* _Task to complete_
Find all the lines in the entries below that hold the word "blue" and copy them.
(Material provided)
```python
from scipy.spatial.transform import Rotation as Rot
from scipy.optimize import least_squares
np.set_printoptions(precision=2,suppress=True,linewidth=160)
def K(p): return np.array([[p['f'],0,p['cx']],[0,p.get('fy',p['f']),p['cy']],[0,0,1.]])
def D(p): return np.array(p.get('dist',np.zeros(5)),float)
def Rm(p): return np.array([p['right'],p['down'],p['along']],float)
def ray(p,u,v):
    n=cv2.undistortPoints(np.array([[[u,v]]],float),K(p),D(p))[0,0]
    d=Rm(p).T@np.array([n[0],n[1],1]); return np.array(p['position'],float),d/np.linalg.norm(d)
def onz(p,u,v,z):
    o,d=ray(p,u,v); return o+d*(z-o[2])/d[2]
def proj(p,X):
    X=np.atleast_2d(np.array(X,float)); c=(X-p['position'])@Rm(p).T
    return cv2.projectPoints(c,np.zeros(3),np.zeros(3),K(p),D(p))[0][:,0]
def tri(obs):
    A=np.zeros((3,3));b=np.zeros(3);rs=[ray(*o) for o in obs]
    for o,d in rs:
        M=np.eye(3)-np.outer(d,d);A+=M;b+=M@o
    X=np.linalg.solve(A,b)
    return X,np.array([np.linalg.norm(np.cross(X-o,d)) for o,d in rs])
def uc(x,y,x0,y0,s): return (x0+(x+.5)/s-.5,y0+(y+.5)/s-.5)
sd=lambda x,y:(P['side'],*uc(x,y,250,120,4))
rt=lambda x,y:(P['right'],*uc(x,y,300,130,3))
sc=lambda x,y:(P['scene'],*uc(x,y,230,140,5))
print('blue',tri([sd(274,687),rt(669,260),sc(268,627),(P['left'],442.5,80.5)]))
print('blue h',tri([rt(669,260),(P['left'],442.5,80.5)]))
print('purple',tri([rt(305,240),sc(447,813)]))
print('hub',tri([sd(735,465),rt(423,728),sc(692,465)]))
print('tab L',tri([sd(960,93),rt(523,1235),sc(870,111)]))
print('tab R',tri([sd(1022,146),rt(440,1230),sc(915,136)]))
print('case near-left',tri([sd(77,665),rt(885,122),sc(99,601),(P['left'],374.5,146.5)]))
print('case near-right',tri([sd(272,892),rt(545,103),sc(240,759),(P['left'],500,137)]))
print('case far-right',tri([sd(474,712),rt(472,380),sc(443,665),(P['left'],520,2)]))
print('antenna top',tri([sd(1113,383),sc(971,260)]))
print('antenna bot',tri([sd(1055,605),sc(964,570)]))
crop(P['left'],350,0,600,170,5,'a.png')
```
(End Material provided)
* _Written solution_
print('blue',tri([sd(274,687),rt(669,260),sc(268,627),(P['left'],442.5,80.5)]))
print('blue h',tri([rt(669,260),(P['left'],442.5,80.5)]))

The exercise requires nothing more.